Red Fox Awaka Ehsata – Far below 4.2 seconds for 30m

We said we like specificity and agility on the field, right? Even here, Fox, we need the foundations of speed for several reasons.

Agility is one word for us, but in science, it is divided into several “foxy” abilities such as braking, changing direction, responsiveness to external stimuli/physical forces, and frequency (how many times per second) the athlete performs an action. All of these (including frequency!) heavily utilize the athletic foundation we created earlier in our efforts to gain speed.

The abilities of changing direction and braking use the biomechanical principles of the foot and acceleration, while responsiveness uses the neural motor skills we learned from the latter part of the 30-meter run. And, of course, the speed between the various changes of direction is likely straight-line speed itself.

It is much easier for an athlete to reach an expert level in the spectrum of agility when they have the right athletic foundation. This athlete will prolong their career in terms of injury resistance, be happier, and most importantly, perform at a much higher level.

This does not require years and years of laying foundations, as is often perceived in most of our connotations. There are very simple things that need to be learned, most of which are habits of years that can certainly be overcome.

The sharp among you might ask at this point, “But coach, you said the fastest sprinters in the world are not agile, and now you say it’s a necessity, it doesn’t hold up.”

Indeed, Olympic sprinters are not agile people. But we are not Olympic sprinters, we are ball sport athletes who probably never experienced authentic technical training and seek to improve several abilities in a short time as part of competitive sports that sometimes do not allow space for this within team training. Our basic speed is not “Olympic speed” – but rather a modest speed that a high-level athlete in 2023 should aspire to. For example, the fastest soccer players will run 30 meters in 3.6 seconds, while an Olympic sprinter will run it in 3.3 and below, a difference of whole meters to the bystander.
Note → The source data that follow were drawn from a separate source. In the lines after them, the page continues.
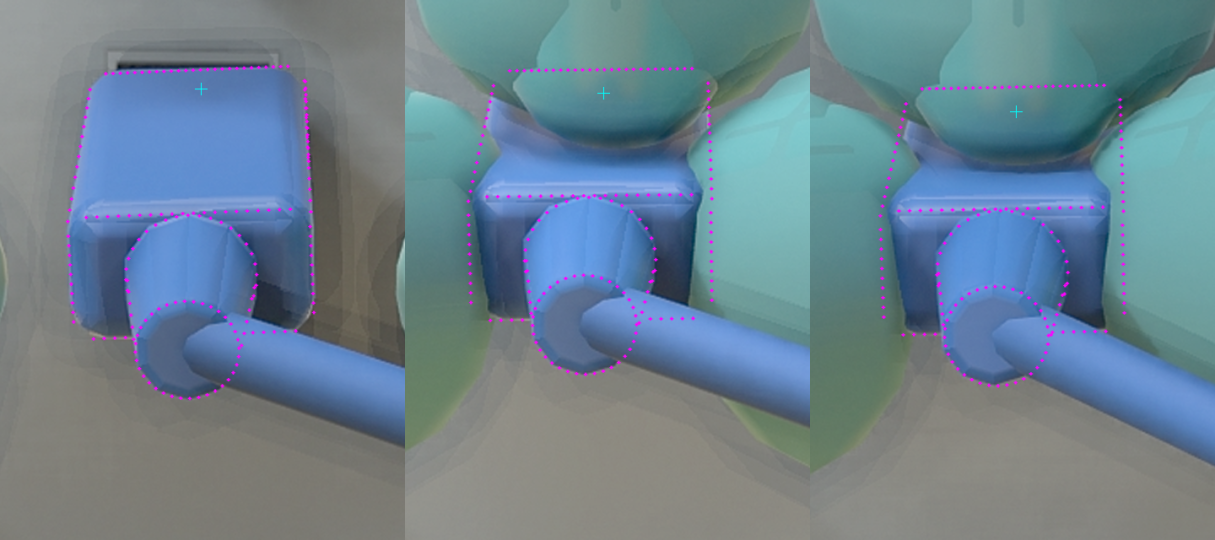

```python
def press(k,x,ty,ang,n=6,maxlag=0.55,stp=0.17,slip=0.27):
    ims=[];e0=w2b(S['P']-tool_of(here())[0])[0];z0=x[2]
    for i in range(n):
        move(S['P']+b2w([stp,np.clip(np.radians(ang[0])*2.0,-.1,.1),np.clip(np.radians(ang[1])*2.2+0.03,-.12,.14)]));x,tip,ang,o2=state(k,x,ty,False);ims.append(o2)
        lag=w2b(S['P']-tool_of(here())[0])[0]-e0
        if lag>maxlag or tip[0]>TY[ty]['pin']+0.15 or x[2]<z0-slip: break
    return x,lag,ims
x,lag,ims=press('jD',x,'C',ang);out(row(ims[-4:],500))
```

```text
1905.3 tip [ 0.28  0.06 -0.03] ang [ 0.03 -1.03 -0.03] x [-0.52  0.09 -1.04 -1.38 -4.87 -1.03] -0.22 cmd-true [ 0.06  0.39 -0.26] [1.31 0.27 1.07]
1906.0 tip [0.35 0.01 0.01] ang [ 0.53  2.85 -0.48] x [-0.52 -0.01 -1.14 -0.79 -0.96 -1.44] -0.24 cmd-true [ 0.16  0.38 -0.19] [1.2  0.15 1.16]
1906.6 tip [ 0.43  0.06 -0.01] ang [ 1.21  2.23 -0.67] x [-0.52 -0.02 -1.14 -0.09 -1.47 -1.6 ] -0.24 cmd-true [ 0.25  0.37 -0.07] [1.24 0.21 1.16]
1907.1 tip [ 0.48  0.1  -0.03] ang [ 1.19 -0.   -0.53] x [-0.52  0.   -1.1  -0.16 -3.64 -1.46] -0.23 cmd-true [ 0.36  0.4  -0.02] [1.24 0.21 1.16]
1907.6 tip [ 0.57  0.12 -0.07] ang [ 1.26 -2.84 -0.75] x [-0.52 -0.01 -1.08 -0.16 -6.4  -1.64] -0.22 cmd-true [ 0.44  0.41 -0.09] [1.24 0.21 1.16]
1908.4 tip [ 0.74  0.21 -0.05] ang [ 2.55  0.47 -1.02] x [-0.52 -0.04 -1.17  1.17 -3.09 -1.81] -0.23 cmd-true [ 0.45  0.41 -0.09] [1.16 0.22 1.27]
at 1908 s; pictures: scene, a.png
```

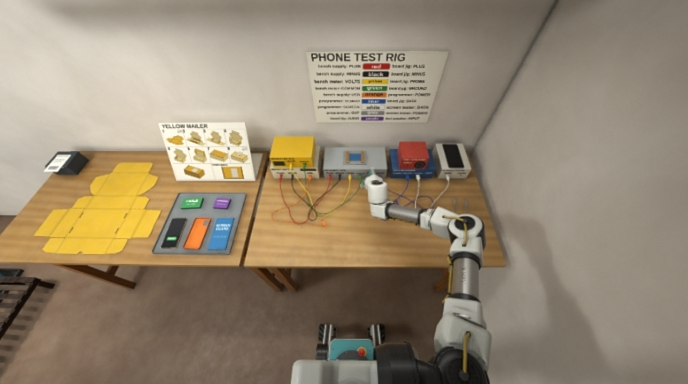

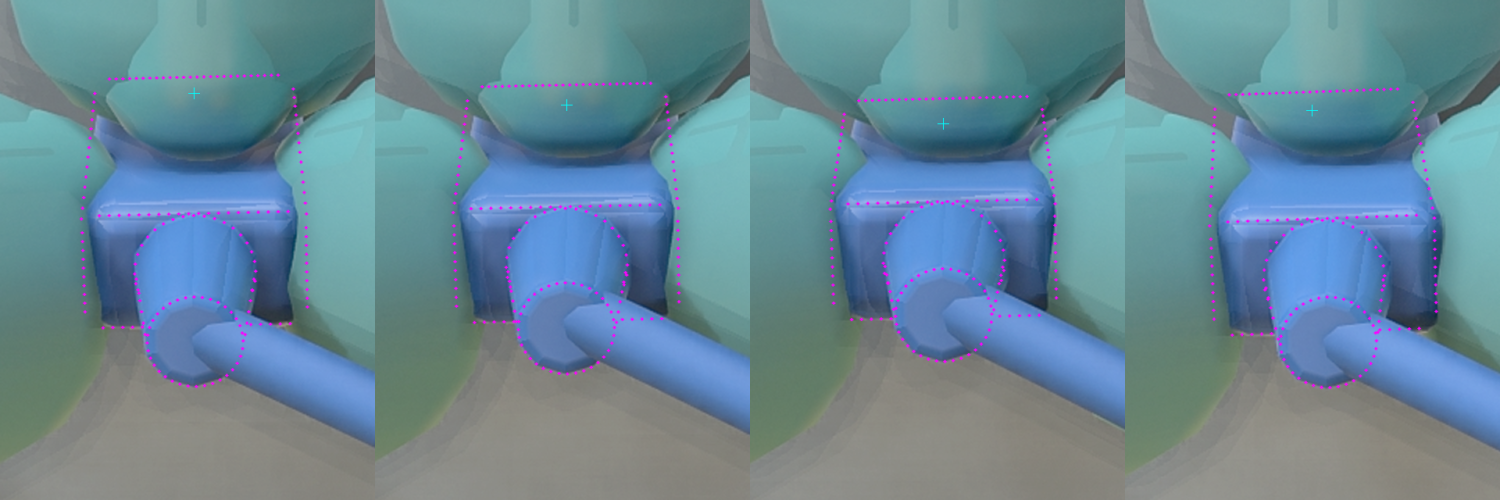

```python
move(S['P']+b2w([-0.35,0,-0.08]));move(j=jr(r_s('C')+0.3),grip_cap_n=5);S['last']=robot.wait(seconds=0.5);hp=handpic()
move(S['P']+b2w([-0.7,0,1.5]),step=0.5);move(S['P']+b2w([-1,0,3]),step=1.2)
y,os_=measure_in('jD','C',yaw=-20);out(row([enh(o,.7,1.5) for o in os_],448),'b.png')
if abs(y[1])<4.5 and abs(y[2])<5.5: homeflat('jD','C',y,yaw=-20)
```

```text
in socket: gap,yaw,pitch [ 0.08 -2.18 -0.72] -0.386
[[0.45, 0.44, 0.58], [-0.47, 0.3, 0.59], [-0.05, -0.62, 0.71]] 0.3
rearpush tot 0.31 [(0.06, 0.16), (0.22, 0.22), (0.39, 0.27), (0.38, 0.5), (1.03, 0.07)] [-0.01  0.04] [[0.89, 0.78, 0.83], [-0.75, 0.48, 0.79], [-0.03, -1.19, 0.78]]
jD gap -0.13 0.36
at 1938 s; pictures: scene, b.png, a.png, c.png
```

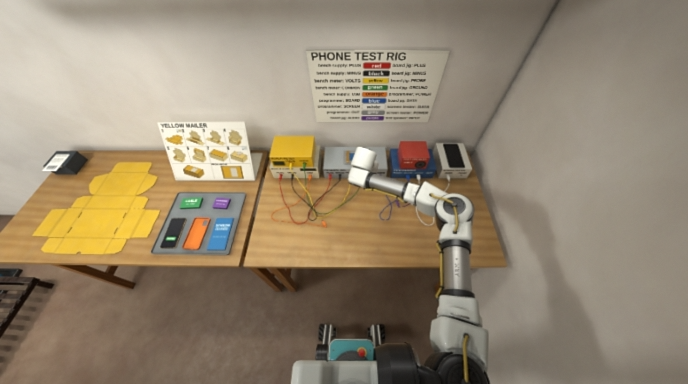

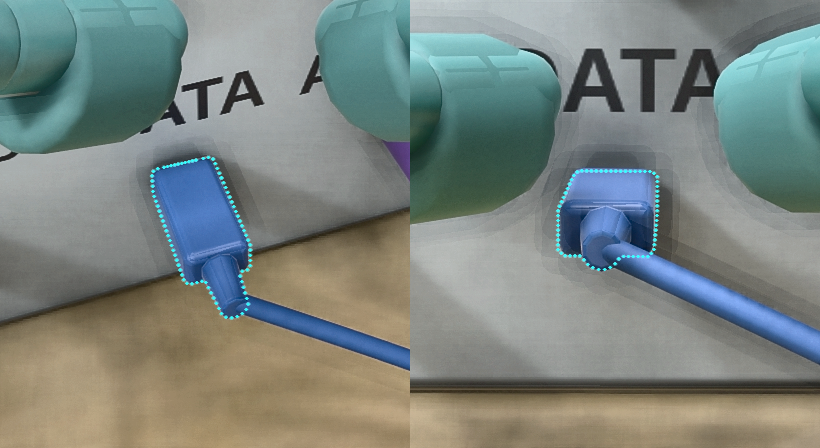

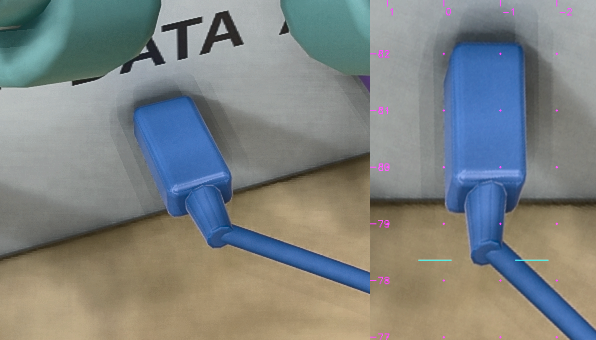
Moreover, an Olympic sprinter who chooses to learn the art of agility and retires from their profession as a sprinter will find that they can become amazing very quickly. Their technical foundation is so strong that when they come to learn agility matters, we will deal almost exclusively with fine motor issues and not with crude road-paving. This is very common in the football world, where sprinters are transferred to technical positions in the game (sometimes because there they find a more realistic career option). As can be seen, many famous NFL players in speed positions are former sprinters – and there is no doubt about their agility quality.

Infrastructure work

Endurance in ball sports is often measured by the athlete’s ability to perform a large number of specific high-intensity activities. This is called “speed endurance,” and it can be argued that it is one of the most significant factors in an athlete’s success!

The endurance improvement due to the speed foundation manifests through two mechanisms:

  1. Technical Economy
  2. Relative Endurance

Technical economy is the fuel savings we get due to more correct biomechanics, cleaner power lines, less rotational movement, and more uniform direction towards the goal we are running to. Typically, the untrained ball athlete will run with a strained face, tense shoulders and trapezius, clenched fists, and knees pointing forward and outward. There is no way in the world this will lead to endurance because that athlete is doing double the work per kilometer compared to the economical athlete. This is equivalent to a car “guzzling fuel” unnecessarily due to poor engine design.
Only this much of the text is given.